Resuming Normalcy After Alternate Day Fasting
The most important factor in determining the long-term efficacy of an intermittent fasting diet is tailoring it to suit your lifestyle. For long-term results, it is most important that the person following the fasting diet make this a lifestyle, not merely a one-month thing. If someone loses weight using alternate-day fasting or dieting, they would have to maintain that loss by constant adherence to the same eating habits. Resumptions to normal eating habits will consequently lead to weight gain.
Takeaways On Alternate Day Fasting
Intermittent fasting may not work for everyone. Some people might use their fasts as an excuse to indulge in unhealthy food. To see if intermittent fasting can work for you, it's important to recognize your eating patterns before and at the time of the process.
To maintain your health, it is important to practice healthy eating habits. That means eating plenty of vegetables and protein while moderating any excessive carbohydrate intake, you can use protein shakes and meal replacements like Shakeology or Huel or my favorite meal replacement Kachava; these will allow to enjoy a healthy meal and are really fast to prepare so if you are busy or you don't feel like wasting a lot of time in the kitchen they are prefect for you, you should also measure your physical fitness levels before doing any kind of fasting that way you don't do more harm than good.
When you fast, your only options for beverages are water, unsweetened iced tea, black coffee, or seltzer. Avoid adding milk to black coffee for best results to avoid bloating.
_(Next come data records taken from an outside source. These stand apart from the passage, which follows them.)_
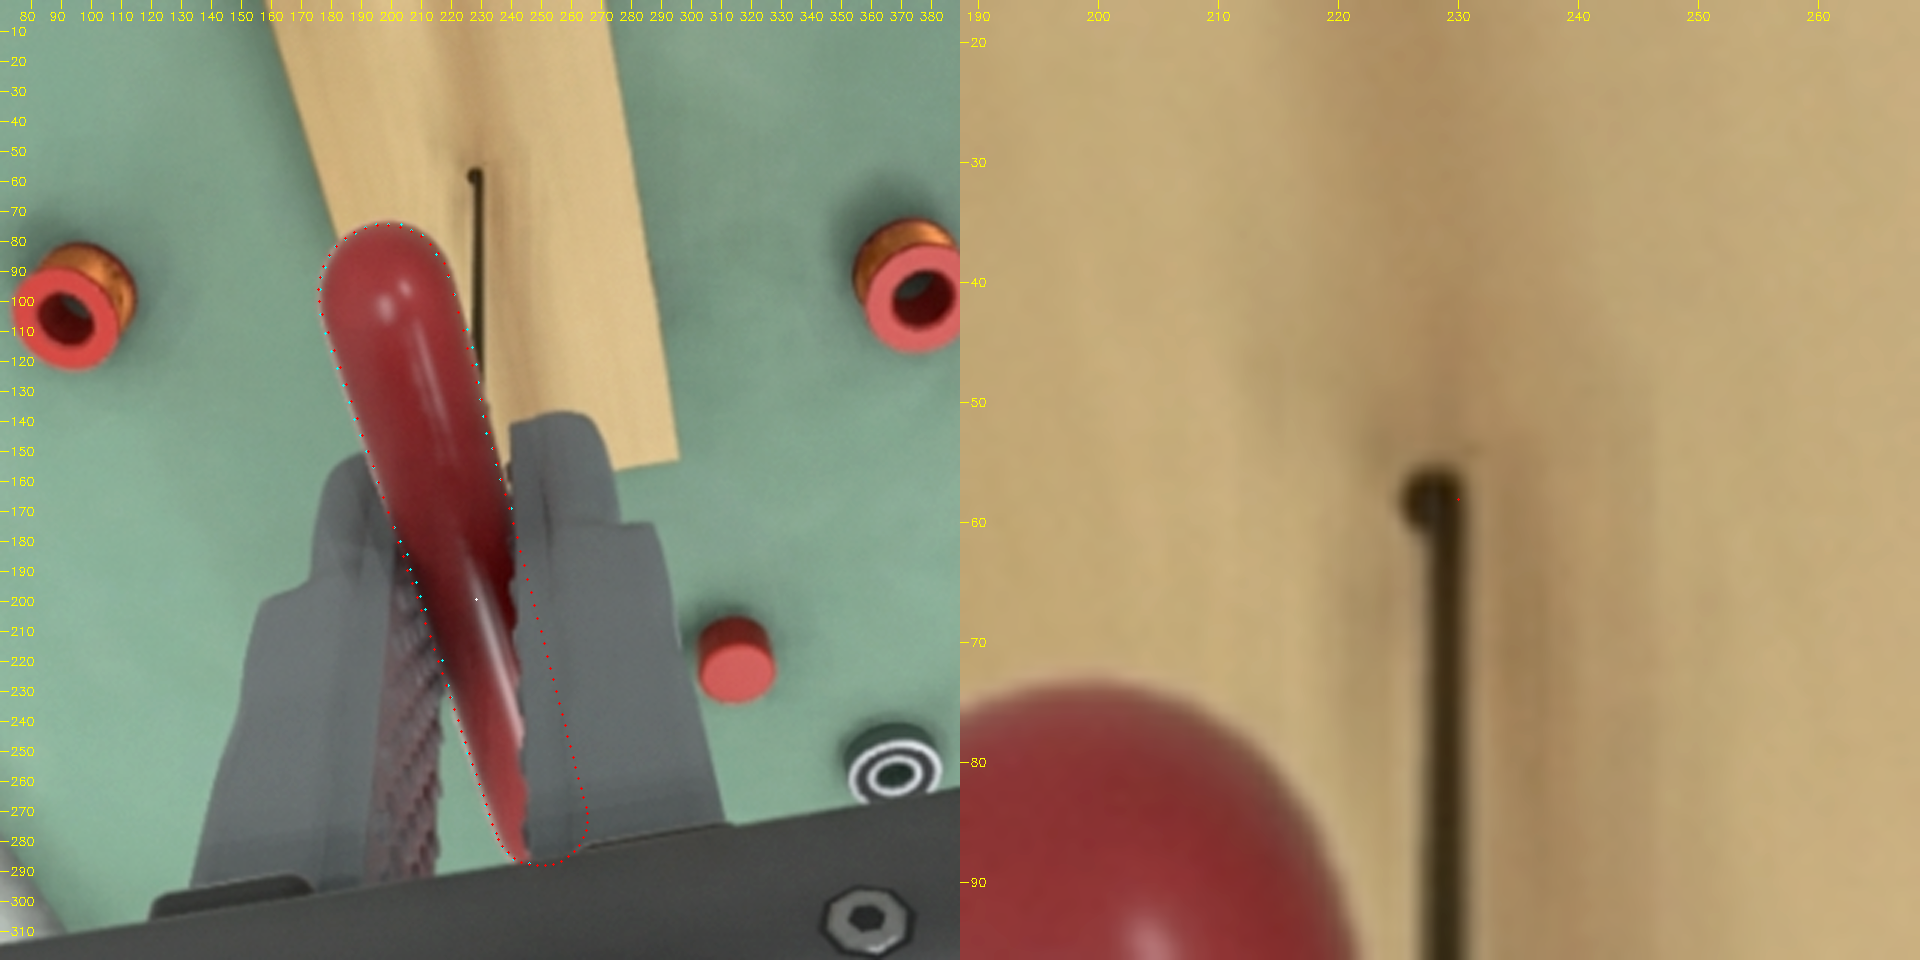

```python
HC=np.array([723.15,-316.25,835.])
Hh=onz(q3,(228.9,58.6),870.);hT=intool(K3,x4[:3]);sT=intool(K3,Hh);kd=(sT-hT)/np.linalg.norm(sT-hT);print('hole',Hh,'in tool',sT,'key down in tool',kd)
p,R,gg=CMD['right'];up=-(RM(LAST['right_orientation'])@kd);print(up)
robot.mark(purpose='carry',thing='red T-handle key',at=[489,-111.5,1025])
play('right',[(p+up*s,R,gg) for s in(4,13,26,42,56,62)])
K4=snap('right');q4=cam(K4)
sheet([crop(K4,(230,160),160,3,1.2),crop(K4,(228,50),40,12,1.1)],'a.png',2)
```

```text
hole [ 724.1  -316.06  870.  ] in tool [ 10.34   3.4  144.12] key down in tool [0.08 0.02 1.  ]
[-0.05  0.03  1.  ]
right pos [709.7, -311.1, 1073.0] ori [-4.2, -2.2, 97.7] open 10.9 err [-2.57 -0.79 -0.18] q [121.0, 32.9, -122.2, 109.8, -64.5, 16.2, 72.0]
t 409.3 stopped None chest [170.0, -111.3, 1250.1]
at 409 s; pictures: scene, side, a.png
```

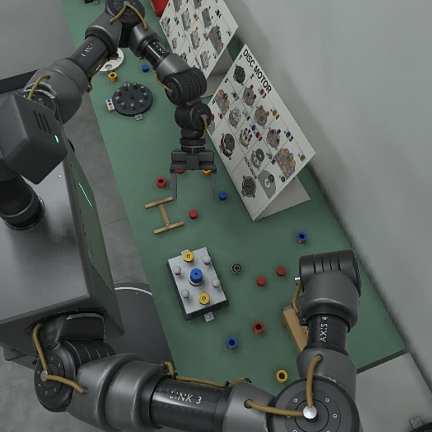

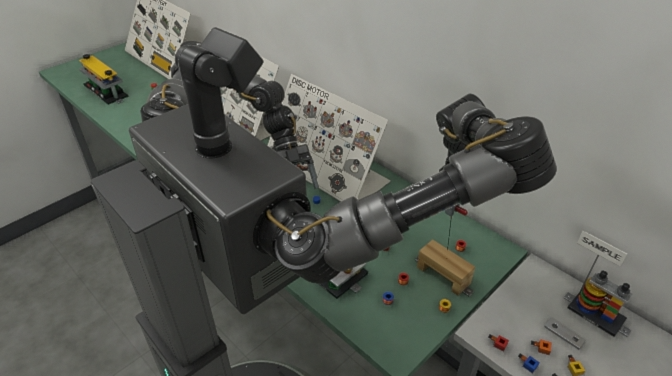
More so, try to limit your seltzer consumption. (Seltzer is water mixed with carbon dioxide. Carbonation can result from adding minerals to boost natural CO2; alternatively, it's been infused with added CO2.)
Drink water. Drink plenty of water as fluids are important in flushing toxins from your body. It is recommended that you drink at least 8 cups of water each day to stay healthy and hydrated.
Consider cutting sugar entirely and avoiding sugary products that produce a lot of waste, such as juices, for instance. A glass of alcohol now and then is okay but not in excessive amounts.
Did you break a day? That’s fine. We try the next day again.
Whether or not it’s for religious purposes, observing fasting in your routine is a great way to boost your health system apart from having nutritious diets. Fasting is a practice that can benefit many aspects of one's health, including weight loss, improved brain activity, and blood sugar control.
At the onset, like adapting to any other major lifestyle, it will not be as easy but with it, the body gradually adjusts and it gets easier progressively.
Whether it's OMAD or alternate-day fasting you ought to give fasting a shot to reap the benefits discussed above. If in doubt, it’s good to consult with your doctor.